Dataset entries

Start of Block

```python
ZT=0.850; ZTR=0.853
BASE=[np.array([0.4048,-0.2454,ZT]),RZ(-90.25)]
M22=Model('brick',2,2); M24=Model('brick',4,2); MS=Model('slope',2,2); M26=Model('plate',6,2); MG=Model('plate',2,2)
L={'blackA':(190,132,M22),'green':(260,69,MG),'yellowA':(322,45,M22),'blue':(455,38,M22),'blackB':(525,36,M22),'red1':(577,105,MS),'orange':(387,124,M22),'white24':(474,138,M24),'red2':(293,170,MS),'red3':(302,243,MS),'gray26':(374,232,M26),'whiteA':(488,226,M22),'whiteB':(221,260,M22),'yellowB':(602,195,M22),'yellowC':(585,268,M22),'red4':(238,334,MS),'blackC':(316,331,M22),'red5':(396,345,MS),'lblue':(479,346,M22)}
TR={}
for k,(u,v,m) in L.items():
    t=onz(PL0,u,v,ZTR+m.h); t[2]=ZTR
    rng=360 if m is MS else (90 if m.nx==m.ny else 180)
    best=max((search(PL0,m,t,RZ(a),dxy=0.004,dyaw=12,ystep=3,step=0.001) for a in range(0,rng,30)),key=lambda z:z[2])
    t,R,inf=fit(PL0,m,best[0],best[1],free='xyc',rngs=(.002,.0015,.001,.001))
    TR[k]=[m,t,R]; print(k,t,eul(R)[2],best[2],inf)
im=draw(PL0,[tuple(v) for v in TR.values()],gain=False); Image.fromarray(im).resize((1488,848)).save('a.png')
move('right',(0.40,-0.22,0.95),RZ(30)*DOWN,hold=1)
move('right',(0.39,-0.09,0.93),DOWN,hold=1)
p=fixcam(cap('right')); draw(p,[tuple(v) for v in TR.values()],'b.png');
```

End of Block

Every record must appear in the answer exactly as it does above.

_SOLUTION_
```python
ZT=0.850; ZTR=0.853
BASE=[np.array([0.4048,-0.2454,ZT]),RZ(-90.25)]
M22=Model('brick',2,2); M24=Model('brick',4,2); MS=Model('slope',2,2); M26=Model('plate',6,2); MG=Model('plate',2,2)
L={'blackA':(190,132,M22),'green':(260,69,MG),'yellowA':(322,45,M22),'blue':(455,38,M22),'blackB':(525,36,M22),'red1':(577,105,MS),'orange':(387,124,M22),'white24':(474,138,M24),'red2':(293,170,MS),'red3':(302,243,MS),'gray26':(374,232,M26),'whiteA':(488,226,M22),'whiteB':(221,260,M22),'yellowB':(602,195,M22),'yellowC':(585,268,M22),'red4':(238,334,MS),'blackC':(316,331,M22),'red5':(396,345,MS),'lblue':(479,346,M22)}
TR={}
for k,(u,v,m) in L.items():
    t=onz(PL0,u,v,ZTR+m.h); t[2]=ZTR
    rng=360 if m is MS else (90 if m.nx==m.ny else 180)
    best=max((search(PL0,m,t,RZ(a),dxy=0.004,dyaw=12,ystep=3,step=0.001) for a in range(0,rng,30)),key=lambda z:z[2])
    t,R,inf=fit(PL0,m,best[0],best[1],free='xyc',rngs=(.002,.0015,.001,.001))
    TR[k]=[m,t,R]; print(k,t,eul(R)[2],best[2],inf)
im=draw(PL0,[tuple(v) for v in TR.values()],gain=False); Image.fromarray(im).resize((1488,848)).save('a.png')
move('right',(0.40,-0.22,0.95),RZ(30)*DOWN,hold=1)
move('right',(0.39,-0.09,0.93),DOWN,hold=1)
p=fixcam(cap('right')); draw(p,[tuple(v) for v in TR.values()],'b.png');
```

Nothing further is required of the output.